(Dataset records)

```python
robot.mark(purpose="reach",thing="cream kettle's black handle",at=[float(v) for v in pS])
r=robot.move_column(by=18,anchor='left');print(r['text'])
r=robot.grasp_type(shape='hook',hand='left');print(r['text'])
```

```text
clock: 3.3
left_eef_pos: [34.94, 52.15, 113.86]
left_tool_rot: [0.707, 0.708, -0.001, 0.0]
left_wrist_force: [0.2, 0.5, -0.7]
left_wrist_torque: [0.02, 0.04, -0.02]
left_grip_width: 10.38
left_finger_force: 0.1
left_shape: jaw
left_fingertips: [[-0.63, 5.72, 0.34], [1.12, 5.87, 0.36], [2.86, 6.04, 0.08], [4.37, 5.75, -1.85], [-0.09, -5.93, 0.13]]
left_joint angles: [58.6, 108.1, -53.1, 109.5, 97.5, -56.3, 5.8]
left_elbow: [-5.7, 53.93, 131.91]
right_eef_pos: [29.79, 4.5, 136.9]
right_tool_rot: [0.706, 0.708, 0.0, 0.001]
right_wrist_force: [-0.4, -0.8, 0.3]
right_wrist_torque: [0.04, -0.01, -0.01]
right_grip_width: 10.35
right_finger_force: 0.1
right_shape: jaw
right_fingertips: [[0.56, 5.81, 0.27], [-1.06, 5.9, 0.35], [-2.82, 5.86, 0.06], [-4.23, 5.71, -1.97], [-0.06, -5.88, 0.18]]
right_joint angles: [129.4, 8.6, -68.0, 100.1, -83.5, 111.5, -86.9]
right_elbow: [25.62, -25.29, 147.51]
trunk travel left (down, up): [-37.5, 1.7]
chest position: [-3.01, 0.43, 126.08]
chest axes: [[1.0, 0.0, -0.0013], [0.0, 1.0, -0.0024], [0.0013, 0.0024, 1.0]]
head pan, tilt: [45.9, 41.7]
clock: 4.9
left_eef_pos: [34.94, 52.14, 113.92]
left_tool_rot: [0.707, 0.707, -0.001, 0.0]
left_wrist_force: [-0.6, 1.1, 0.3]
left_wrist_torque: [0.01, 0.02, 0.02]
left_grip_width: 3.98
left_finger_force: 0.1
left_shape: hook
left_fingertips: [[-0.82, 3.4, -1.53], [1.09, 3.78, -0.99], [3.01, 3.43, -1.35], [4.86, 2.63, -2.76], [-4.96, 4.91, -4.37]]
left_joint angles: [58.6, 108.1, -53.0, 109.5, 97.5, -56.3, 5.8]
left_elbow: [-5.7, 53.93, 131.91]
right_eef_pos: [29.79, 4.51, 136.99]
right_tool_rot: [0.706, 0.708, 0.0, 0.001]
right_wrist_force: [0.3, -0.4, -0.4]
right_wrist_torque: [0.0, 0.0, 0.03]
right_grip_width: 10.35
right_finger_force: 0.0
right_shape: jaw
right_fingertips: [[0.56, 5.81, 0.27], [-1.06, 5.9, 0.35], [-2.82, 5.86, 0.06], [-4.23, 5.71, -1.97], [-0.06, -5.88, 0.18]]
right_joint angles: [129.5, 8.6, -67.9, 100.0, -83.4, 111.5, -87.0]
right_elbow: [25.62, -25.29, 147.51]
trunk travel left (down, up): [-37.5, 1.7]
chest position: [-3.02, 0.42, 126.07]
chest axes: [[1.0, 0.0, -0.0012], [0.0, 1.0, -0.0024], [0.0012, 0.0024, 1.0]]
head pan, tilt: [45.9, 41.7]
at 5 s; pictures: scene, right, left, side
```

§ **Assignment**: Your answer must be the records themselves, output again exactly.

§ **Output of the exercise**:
```python
robot.mark(purpose="reach",thing="cream kettle's black handle",at=[float(v) for v in pS])
r=robot.move_column(by=18,anchor='left');print(r['text'])
r=robot.grasp_type(shape='hook',hand='left');print(r['text'])
```

```text
clock: 3.3
left_eef_pos: [34.94, 52.15, 113.86]
left_tool_rot: [0.707, 0.708, -0.001, 0.0]
left_wrist_force: [0.2, 0.5, -0.7]
left_wrist_torque: [0.02, 0.04, -0.02]
left_grip_width: 10.38
left_finger_force: 0.1
left_shape: jaw
left_fingertips: [[-0.63, 5.72, 0.34], [1.12, 5.87, 0.36], [2.86, 6.04, 0.08], [4.37, 5.75, -1.85], [-0.09, -5.93, 0.13]]
left_joint angles: [58.6, 108.1, -53.1, 109.5, 97.5, -56.3, 5.8]
left_elbow: [-5.7, 53.93, 131.91]
right_eef_pos: [29.79, 4.5, 136.9]
right_tool_rot: [0.706, 0.708, 0.0, 0.001]
right_wrist_force: [-0.4, -0.8, 0.3]
right_wrist_torque: [0.04, -0.01, -0.01]
right_grip_width: 10.35
right_finger_force: 0.1
right_shape: jaw
right_fingertips: [[0.56, 5.81, 0.27], [-1.06, 5.9, 0.35], [-2.82, 5.86, 0.06], [-4.23, 5.71, -1.97], [-0.06, -5.88, 0.18]]
right_joint angles: [129.4, 8.6, -68.0, 100.1, -83.5, 111.5, -86.9]
right_elbow: [25.62, -25.29, 147.51]
trunk travel left (down, up): [-37.5, 1.7]
chest position: [-3.01, 0.43, 126.08]
chest axes: [[1.0, 0.0, -0.0013], [0.0, 1.0, -0.0024], [0.0013, 0.0024, 1.0]]
head pan, tilt: [45.9, 41.7]
clock: 4.9
left_eef_pos: [34.94, 52.14, 113.92]
left_tool_rot: [0.707, 0.707, -0.001, 0.0]
left_wrist_force: [-0.6, 1.1, 0.3]
left_wrist_torque: [0.01, 0.02, 0.02]
left_grip_width: 3.98
left_finger_force: 0.1
left_shape: hook
left_fingertips: [[-0.82, 3.4, -1.53], [1.09, 3.78, -0.99], [3.01, 3.43, -1.35], [4.86, 2.63, -2.76], [-4.96, 4.91, -4.37]]
left_joint angles: [58.6, 108.1, -53.0, 109.5, 97.5, -56.3, 5.8]
left_elbow: [-5.7, 53.93, 131.91]
right_eef_pos: [29.79, 4.51, 136.99]
right_tool_rot: [0.706, 0.708, 0.0, 0.001]
right_wrist_force: [0.3, -0.4, -0.4]
right_wrist_torque: [0.0, 0.0, 0.03]
right_grip_width: 10.35
right_finger_force: 0.0
right_shape: jaw
right_fingertips: [[0.56, 5.81, 0.27], [-1.06, 5.9, 0.35], [-2.82, 5.86, 0.06], [-4.23, 5.71, -1.97], [-0.06, -5.88, 0.18]]
right_joint angles: [129.5, 8.6, -67.9, 100.0, -83.4, 111.5, -87.0]
right_elbow: [25.62, -25.29, 147.51]
trunk travel left (down, up): [-37.5, 1.7]
chest position: [-3.02, 0.42, 126.07]
chest axes: [[1.0, 0.0, -0.0012], [0.0, 1.0, -0.0024], [0.0012, 0.0024, 1.0]]
head pan, tilt: [45.9, 41.7]
at 5 s; pictures: scene, right, left, side
```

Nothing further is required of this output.